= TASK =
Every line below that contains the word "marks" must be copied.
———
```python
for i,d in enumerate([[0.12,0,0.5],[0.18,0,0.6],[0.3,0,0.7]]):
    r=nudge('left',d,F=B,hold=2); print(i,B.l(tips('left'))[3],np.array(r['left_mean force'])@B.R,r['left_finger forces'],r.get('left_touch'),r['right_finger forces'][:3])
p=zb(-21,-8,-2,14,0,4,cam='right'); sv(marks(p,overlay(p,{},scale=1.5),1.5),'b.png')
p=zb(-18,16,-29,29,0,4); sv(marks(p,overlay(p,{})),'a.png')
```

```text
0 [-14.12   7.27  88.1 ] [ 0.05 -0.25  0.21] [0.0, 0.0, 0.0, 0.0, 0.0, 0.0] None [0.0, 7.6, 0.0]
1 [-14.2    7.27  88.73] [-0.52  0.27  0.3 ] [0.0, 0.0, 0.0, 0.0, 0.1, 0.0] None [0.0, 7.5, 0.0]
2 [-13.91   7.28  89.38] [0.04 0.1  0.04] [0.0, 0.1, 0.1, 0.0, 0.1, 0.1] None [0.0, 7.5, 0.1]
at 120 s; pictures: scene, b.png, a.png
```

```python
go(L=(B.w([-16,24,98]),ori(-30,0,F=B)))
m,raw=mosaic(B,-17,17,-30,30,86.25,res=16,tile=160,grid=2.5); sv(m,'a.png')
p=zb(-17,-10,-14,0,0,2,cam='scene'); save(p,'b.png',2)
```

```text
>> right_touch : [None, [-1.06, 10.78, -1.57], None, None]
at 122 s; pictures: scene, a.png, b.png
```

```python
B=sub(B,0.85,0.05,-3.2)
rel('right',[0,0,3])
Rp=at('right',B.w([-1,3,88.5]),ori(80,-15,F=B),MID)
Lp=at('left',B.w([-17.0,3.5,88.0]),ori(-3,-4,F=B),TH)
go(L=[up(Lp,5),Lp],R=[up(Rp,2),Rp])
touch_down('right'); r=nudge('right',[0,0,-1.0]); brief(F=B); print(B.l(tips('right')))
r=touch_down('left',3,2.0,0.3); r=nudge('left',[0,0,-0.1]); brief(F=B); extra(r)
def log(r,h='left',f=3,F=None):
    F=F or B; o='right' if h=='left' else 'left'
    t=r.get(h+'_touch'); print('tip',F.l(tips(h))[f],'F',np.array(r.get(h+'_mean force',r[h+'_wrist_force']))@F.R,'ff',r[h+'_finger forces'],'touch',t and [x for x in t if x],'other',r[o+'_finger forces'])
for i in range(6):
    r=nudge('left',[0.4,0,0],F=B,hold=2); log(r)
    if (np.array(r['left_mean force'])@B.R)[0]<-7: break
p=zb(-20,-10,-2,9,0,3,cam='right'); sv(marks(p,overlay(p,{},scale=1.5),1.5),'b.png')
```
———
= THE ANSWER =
p=zb(-21,-8,-2,14,0,4,cam='right'); sv(marks(p,overlay(p,{},scale=1.5),1.5),'b.png')
p=zb(-18,16,-29,29,0,4); sv(marks(p,overlay(p,{})),'a.png')
p=zb(-20,-10,-2,9,0,3,cam='right'); sv(marks(p,overlay(p,{},scale=1.5),1.5),'b.png')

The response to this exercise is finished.